For the most part, the file resolution/polycount isn't a limiting factor on hobby/prosumer printers (I've fed CRAZY files into my slicer with no complaints), it's usually the motion and extrusion accuracy/calibration combined with the settings used in the slicing software and the whole thermodynamic situation that cause the quality problems. Your stratasys pretty much has that covered with a solid motion platform and a meticulously tuned slicer, along with print material of known mechanical properties. It costs far more to purchase and run, but the prints you get are likely many times better than I could ever dream of achieving with my machines. CNC-converted harbor freight mini mill vs a VMC if you will. Or apples and oranges, but fruits are lame.
 
It's worth mentioning that weedwacker string prints quite well once you get it dialed in ;)It's a nice durable nylon and comes in lots of colors.

"Weedwacker string" is just slang for the filament deposition process, I didn't mean it literally, although I suppose you could use it.
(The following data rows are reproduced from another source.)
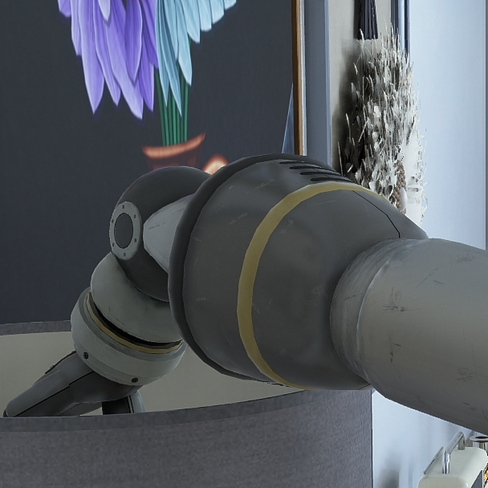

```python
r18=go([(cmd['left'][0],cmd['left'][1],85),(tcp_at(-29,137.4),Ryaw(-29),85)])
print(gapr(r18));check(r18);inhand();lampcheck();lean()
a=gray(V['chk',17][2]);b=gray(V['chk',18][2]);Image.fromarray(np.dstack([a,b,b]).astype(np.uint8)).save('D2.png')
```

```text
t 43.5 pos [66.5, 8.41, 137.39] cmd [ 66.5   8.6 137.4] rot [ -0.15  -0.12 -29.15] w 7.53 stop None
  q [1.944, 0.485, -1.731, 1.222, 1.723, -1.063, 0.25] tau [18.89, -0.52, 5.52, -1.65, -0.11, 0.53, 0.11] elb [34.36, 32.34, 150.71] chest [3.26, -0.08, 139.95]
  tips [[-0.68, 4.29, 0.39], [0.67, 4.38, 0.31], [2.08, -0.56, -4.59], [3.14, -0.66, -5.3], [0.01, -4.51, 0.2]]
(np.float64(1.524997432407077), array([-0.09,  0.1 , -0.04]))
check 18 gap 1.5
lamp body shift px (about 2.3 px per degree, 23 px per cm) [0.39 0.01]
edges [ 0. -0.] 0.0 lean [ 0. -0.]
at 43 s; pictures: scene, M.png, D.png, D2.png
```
Although I get that this particular forum is inevitably going to be dominated by hobbyists building their own machines and/or proudly claiming dimensional accuracy of freeform fruit bowls and busts of Yoda, PM is at least nominally about industrial applications. An important use of 3D printing is the creation of masters for foundry patterns and coreboxes, which happens to be what I use it for. The reason I got a fine-layer polymer-jet machine is because all my previous masters were output by a Stratasys filament machine and I had to spend weeks working my fingers to the bone filling and sanding. The reason vertical or near-vertical walls have to be free of horizontal discontinuities is simply that they will catch sand and wreck the mold. If the master is to be, per common practice, reproduced in a very tough material like urethane for actual use in making sand molds, and the master is not perfectly slick, then somebody will have to smooth out the urethane working pattern, and will have to do it every time the working pattern is reproduced--either for replacement due to wear, or for multiple patterns on one board. I have no idea what the OP's ultimate plans are, but your comments are a lot like telling somebody who's looking at machine tools that he'll never need anything better than a Grizzly.

Just because you can gas-weld with coat hangers and paint a car with a brush doesn't make those methods commercially viable.
 
Hello

There seems to be two groups on this forum.
Those that want a 3D printer to learn on, and those that have got past that phase and have invested in an expensive and capable industrial grade printer.

At the moment, I am in the 1st group.